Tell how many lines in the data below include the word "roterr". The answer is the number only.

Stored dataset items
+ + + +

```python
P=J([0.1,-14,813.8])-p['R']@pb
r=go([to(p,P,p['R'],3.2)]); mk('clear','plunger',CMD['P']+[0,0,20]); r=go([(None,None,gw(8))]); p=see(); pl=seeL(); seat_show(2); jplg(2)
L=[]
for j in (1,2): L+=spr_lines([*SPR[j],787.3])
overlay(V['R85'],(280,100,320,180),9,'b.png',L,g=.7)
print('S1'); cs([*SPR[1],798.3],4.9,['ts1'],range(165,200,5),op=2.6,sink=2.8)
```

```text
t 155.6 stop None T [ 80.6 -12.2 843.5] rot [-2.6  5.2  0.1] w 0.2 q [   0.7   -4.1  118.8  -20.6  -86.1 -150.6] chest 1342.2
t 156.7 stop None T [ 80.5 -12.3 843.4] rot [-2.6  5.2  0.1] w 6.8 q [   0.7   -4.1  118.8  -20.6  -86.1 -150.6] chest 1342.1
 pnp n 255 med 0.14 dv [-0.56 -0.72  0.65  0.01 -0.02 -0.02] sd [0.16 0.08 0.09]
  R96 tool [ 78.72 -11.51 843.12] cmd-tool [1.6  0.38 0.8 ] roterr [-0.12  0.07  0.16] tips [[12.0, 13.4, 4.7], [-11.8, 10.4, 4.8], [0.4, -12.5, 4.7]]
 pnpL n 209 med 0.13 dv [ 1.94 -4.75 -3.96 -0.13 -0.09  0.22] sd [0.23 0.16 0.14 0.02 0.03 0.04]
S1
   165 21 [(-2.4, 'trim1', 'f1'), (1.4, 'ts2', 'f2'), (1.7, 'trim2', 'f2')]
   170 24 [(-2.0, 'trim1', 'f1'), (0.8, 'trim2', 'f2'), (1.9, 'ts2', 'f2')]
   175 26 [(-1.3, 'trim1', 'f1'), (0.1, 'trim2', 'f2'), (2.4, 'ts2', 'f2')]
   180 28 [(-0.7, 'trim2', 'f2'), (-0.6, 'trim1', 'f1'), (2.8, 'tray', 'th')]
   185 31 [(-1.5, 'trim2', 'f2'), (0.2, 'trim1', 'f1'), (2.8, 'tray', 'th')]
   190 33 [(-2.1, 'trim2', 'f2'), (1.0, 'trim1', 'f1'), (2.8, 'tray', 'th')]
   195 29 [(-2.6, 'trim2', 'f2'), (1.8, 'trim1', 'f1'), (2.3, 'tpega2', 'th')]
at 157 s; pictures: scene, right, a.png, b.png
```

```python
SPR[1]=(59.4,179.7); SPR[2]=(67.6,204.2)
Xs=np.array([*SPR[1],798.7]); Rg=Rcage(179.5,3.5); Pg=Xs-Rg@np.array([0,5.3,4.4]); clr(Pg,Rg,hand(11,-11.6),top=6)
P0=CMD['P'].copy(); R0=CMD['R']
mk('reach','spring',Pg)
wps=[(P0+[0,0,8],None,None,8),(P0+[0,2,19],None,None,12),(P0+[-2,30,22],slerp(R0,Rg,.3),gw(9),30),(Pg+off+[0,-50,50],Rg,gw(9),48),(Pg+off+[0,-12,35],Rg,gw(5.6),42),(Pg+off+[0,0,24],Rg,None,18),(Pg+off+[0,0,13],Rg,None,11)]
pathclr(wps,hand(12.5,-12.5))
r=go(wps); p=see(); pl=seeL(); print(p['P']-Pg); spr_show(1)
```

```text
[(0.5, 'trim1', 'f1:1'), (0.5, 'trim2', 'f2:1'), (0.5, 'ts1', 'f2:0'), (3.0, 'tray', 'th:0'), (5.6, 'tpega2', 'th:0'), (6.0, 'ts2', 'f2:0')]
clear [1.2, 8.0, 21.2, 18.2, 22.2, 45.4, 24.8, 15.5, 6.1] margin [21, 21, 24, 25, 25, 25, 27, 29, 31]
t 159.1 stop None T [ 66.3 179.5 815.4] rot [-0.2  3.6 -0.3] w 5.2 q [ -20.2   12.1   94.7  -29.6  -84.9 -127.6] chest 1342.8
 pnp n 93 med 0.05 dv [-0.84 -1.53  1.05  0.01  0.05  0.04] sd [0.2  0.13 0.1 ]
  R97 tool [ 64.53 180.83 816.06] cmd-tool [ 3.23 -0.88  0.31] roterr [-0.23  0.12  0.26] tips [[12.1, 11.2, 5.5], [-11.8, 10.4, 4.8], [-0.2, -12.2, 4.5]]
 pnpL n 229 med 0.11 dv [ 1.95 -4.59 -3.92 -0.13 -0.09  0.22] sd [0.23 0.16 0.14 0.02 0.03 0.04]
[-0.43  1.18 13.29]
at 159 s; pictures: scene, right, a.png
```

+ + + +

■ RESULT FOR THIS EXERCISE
2